— Надеюсь, преподобный, вы не сочтете мой поступок неподобающим, поскольку нас должным образом не представили друг другу. Я лишь хотела поблагодарить вас за проповедь. — Взгляд, которым она одарила свою компаньонку-гренадершу, явственно говорил: «Ну что, довольна?», словно она произнесла это тоже вслух. — Я графиня Уэррен, а это моя камеристка, Хенриетта Лафонтен.
Графиня Уэррен… имя женщины отозвалось эхом в мозгу Адама. Какое-то смутное воспоминание царапнуло память. Определенно, он что-то слышал о ней. Внешность дамы говорила сама за себя, поэтому его не удивил ни ее титул, ни столичный выговор — чеканные согласные и ленивые, протяжные гласные звуки. Эту разновидность языка Адам называл про себя лондонским ироничным диалектом. Казалось, ничто, ничто в целом мире не способно вызвать у леди Уэррен интерес, поэтому она смотрит на всех равнодушным, насмешливо-снисходительным взглядом.

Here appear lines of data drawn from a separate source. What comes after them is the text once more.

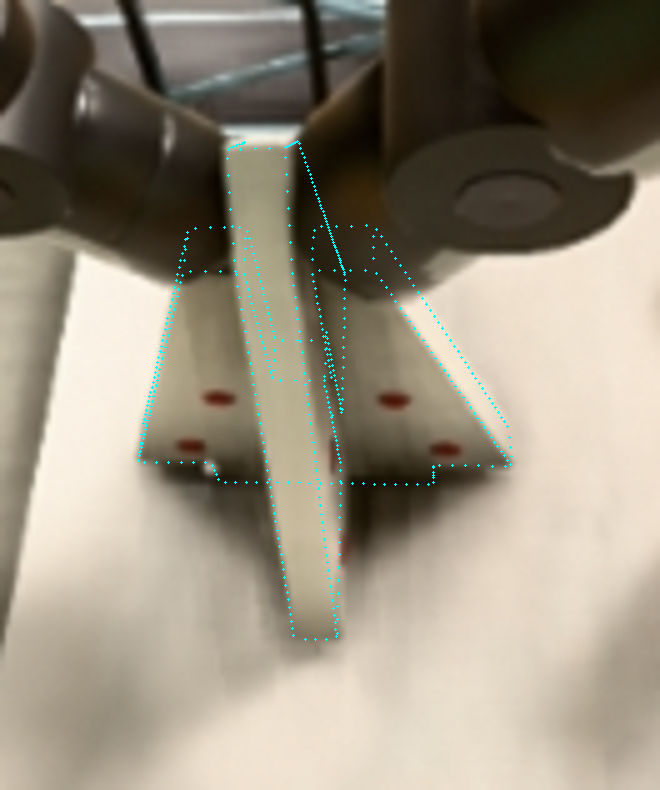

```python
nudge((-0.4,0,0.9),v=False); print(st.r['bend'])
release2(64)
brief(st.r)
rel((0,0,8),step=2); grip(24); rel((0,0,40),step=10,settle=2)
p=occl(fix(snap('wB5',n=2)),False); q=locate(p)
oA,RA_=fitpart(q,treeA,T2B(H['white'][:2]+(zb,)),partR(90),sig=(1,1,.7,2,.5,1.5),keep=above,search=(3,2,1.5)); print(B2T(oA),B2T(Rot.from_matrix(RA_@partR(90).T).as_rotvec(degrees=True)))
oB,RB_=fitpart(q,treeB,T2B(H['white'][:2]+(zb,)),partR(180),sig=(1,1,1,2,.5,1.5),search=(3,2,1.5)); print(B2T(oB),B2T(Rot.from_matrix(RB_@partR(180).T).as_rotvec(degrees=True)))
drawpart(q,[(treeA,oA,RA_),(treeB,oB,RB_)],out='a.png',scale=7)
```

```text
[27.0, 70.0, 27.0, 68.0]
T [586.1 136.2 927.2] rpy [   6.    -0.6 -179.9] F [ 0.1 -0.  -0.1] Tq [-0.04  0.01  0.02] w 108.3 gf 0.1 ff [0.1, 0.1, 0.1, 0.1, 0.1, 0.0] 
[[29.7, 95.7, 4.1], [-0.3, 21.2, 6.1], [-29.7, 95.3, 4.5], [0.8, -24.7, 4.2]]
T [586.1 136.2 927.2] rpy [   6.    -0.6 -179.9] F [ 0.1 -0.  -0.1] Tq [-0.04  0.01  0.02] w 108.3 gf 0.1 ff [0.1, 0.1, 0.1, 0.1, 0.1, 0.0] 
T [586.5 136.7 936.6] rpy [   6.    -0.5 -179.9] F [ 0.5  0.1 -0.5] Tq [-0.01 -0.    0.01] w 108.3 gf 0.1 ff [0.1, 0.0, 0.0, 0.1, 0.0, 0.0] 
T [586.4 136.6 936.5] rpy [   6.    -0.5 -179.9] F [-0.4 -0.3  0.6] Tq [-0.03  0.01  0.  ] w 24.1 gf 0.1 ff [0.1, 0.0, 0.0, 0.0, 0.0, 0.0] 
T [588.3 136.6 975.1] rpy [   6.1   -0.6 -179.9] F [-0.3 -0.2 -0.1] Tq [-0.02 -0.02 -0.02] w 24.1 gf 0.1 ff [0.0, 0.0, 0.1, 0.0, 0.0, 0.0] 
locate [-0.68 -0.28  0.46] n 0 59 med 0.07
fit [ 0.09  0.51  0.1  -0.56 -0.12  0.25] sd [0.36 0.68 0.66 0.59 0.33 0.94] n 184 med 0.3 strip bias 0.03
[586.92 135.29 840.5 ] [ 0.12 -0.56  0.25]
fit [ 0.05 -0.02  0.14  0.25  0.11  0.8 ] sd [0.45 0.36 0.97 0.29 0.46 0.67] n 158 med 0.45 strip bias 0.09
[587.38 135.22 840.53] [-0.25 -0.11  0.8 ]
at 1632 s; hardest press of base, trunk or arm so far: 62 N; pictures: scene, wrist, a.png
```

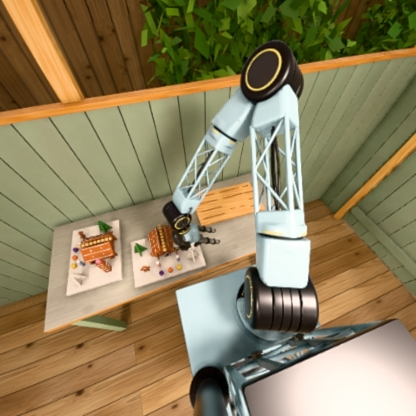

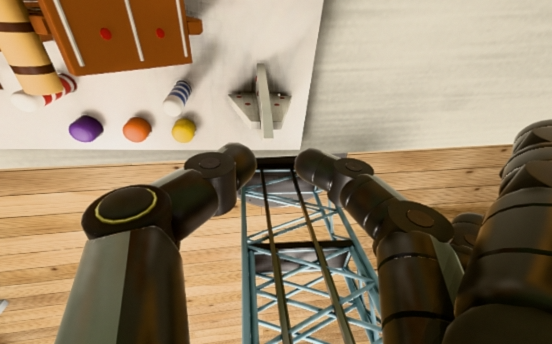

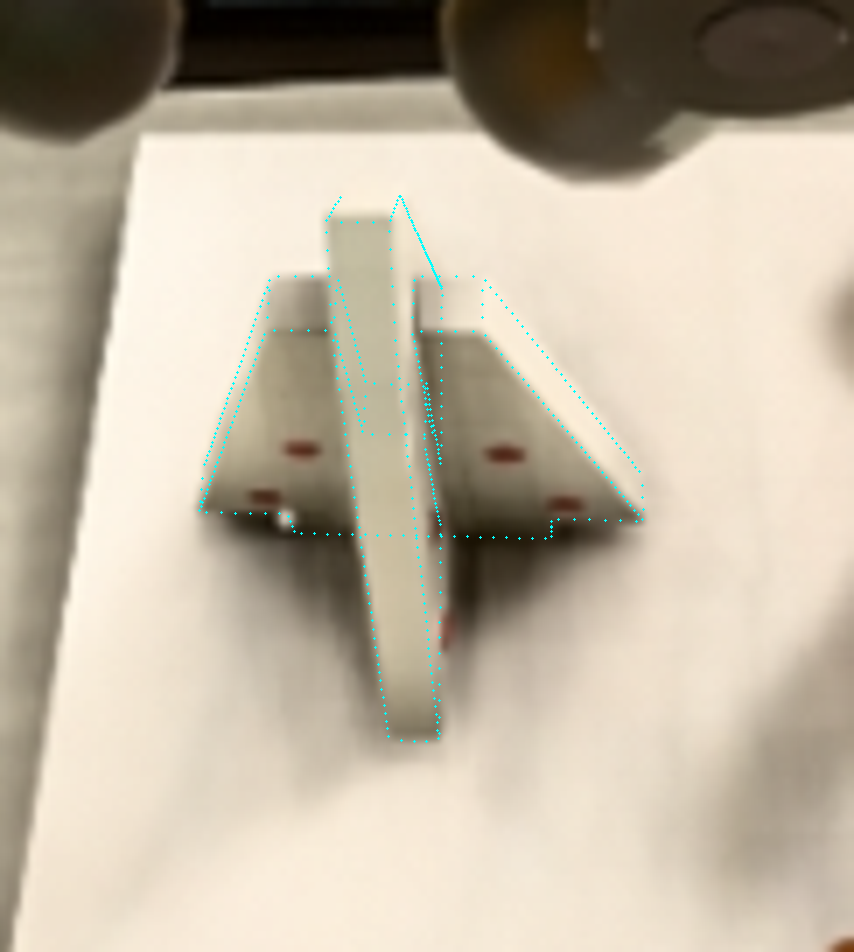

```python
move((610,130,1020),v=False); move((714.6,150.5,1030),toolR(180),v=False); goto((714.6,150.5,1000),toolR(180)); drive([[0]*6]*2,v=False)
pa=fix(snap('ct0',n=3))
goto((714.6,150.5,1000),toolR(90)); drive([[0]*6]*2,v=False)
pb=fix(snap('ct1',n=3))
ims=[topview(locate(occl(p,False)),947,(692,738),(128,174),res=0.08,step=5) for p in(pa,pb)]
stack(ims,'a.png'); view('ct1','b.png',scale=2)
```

Однако Адама озадачило, что графиня представила ему свою горничную. Перед словом «камеристка» она сделала едва заметную паузу, словно не могла решить, как же назвать великаншу.
Он учтиво поклонился.
— Рад знакомству с вами, леди Уэррен. Мое имя — преподобный Адам Силвейн. Очень любезно с вашей стороны, что пришли на службу.
Хенриетта почтительно присела в реверансе.
— Ваша проповедь — прямо бальзам на душу, преподобный.
Горничная буравила Адама пронзительным взглядом. Ее маленькие блестящие глазки напоминали черные ягоды смородины, запеченные в сдобном тесте.
— Да, можно сказать, она успокаивает, как колыбельная, — улыбнулся пастор.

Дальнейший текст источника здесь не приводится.